What was more ironic and revealing was the response of some of these hardcore nationalists. Many of them are, ostensibly, driven by the same opposition to the West and its meddling in the affairs of other countries as the Left is. In fact, given the apathy of most Left outfits in this country in the face of Western meddling in the affairs of countries like us, I’d give the nationalist bloc the benefit of the doubt when it comes to the sincerity of their opposition to US hegemony. The mainstream Left, by which I exclude the FSP and, to a lesser extent, the JVP, has made its mark by its inability to take a proper stand against class and issues of relative disadvantage, which is why it has consistently failed to see beyond identity politics, and why it sees no contradiction between picketing against Mahinda Rajapaksa on the one hand and enjoying largesse from the previous regime – which was as anti-Left and anti-working class as the government it overthrew – in the form of bribes and positions in State bodies on the other.

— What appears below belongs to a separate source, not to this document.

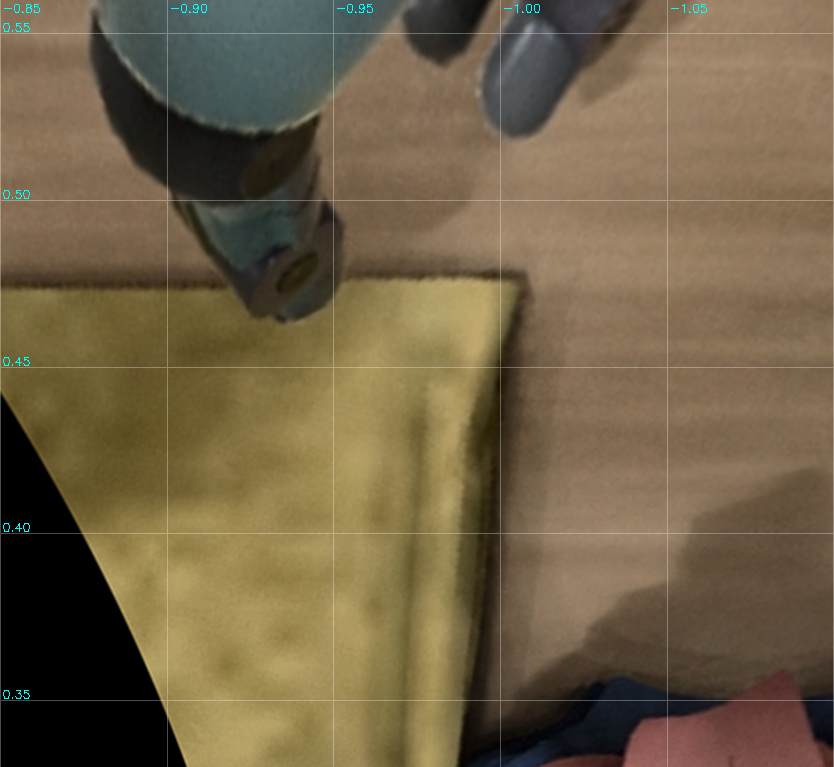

I disagree with the ethos of the Sinhala Buddhist Alt-Right – identity politics in a Sinhala Buddhist setting – but it at least has taken a consistently and morally justifiable stand against the entrenchment of the First World at the expense of the Third. 

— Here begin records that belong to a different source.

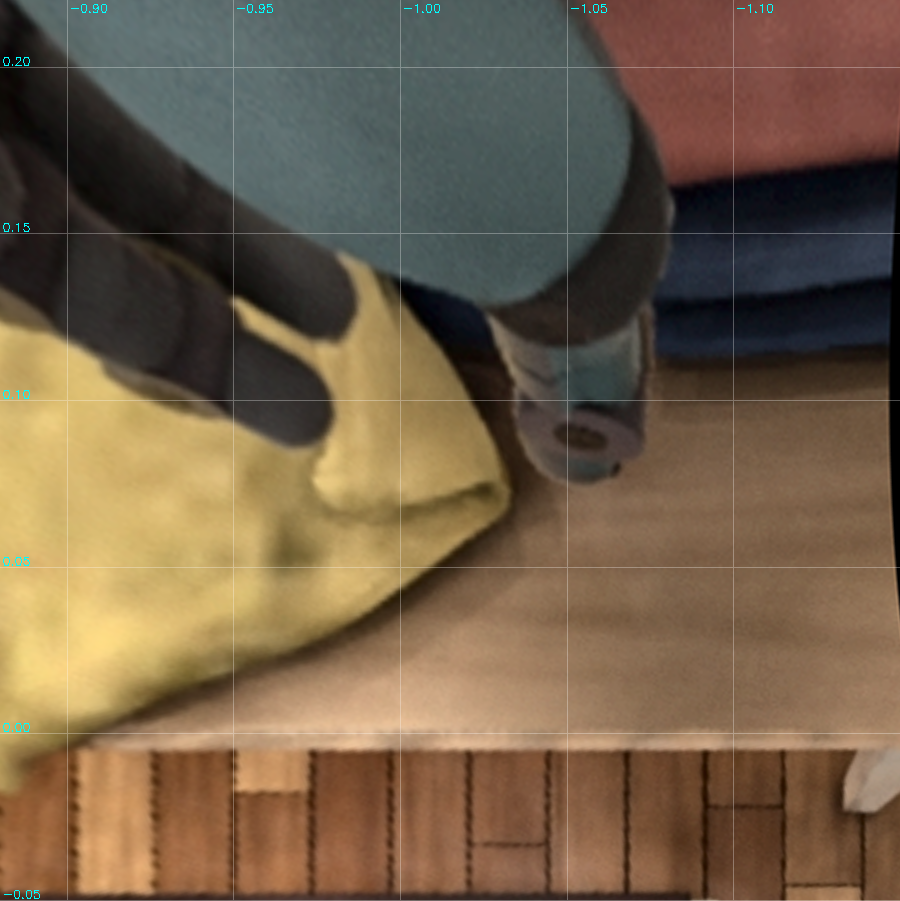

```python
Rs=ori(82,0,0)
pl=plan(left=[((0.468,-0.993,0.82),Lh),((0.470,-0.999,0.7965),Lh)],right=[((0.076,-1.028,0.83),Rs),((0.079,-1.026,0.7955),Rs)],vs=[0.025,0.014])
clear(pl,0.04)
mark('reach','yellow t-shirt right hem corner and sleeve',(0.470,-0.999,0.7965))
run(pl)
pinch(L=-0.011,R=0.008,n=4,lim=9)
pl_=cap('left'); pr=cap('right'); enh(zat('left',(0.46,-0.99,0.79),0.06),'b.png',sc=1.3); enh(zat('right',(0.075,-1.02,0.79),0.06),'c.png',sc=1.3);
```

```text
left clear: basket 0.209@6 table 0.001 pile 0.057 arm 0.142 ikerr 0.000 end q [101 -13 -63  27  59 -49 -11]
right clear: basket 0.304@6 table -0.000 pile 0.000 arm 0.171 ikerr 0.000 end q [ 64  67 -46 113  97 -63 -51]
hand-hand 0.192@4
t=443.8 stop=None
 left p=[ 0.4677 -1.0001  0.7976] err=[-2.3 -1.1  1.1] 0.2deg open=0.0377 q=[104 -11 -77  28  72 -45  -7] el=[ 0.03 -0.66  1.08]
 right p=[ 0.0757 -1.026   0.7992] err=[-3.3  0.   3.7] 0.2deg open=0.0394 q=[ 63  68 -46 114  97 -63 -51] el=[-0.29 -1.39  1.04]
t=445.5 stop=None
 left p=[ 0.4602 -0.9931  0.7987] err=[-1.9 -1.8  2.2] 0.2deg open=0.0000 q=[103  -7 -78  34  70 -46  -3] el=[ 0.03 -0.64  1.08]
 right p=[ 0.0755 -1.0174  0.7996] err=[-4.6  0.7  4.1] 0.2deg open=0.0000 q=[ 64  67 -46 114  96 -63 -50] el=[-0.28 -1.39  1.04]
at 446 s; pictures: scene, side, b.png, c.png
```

At one level, it’s a paradox. How is it that a political ideology which rails against the West can, at the same time, take the side of policemen breaking up a protest against Western hegemony? How is it that a group which ostensibly stands for the rights of subjugated people the world over can take the side of Israel over Palestine, and spew Islamophobia? Have they forgotten that their preferred party today, the SLFP, and their former preferred icon, Mahinda Rajapaksa, took a consistent political and moral stance against Western intervention, whatever the country being subjugated by it was (be it Egypt in 1956, Vietnam at the height of the war, or South Africa until the end of apartheid), and took up the cause of Arab countries under siege by the West over Israel?

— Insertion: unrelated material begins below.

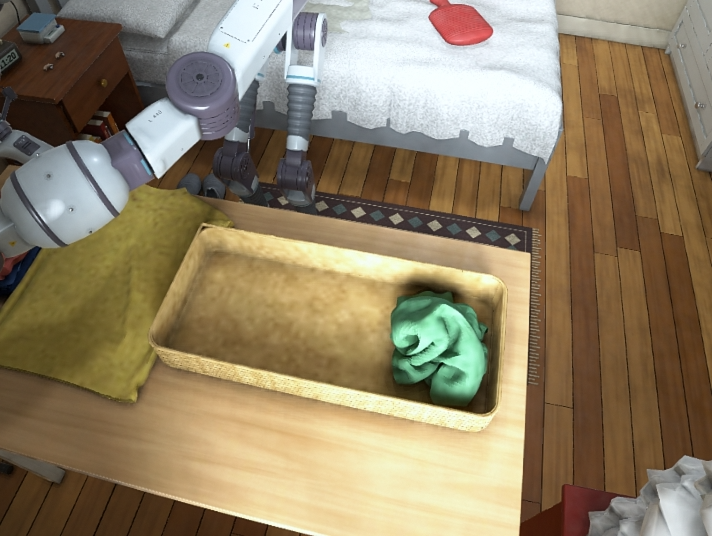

I believe these protests taught us an important lesson. It taught us that the nationalist Right is Janus-faced and is, even now, unsure about what face to project. Simply put, it has a progressive side and a regressive one. The progressive side channels anger at Western intervention (economic, political, or cultural), while the regressive side straddles that with anti-Western and xenophobic hysteria which dismisses every sort of legitimate criticism as a Western conspiracy. That is the only reason why, at the same time it writes diatribes against the pro-US tilt of the human rights lobby, it can dismiss the protests of African Americans as a disproportionate response to a case of police law enforcement. In other words, the nationalists read the disquiet of the African American community in the same way they read the disquiet of minority groups in Sri Lanka: not as a beleaguered race, but as a community entrenched by a mainstream liberal media that is undermining the majority race, the so-called maha jathiya. Where is the progressiveness in that?

I wrote a couple of weeks ago that one of the main reasons why the Sinhala Buddhist Right came to dominate the political discourse in this country after the 1980s was the failure of the Left to come up with a meaningful response to the growing tide of ultra-nationalism. What the nationalists went on to say had been said before, and in many other ways, by the Marxists. Dayan Jayatilleka’s view, that the Jathika Chintanaya reformulated an old argument of the Marxists – that their ideology was not attuned to the cultural aspirations of the majority in Sri Lanka – articulated by Philip Gunawardena, doesn’t de-validate the JC’s economic, political, and cultural program, but it does help us understand the antecedents of the Sinhala Buddhist nationalist movement. What is cast aside is that the latter grew from, and not despite, the Marxist movement: without the LSSP and the Communists, and their strident campaign against the comprador bourgeoisie, as represented by the UNP and the right wing of the SLFP, there wouldn’t have been a nationalist program for the JC to take over in the 1980s. The Jathika Chintanaya, for its part, continued from where the Left had retreated, and substituted for its cosmopolitan nationalism a more ethnocentric variant of it.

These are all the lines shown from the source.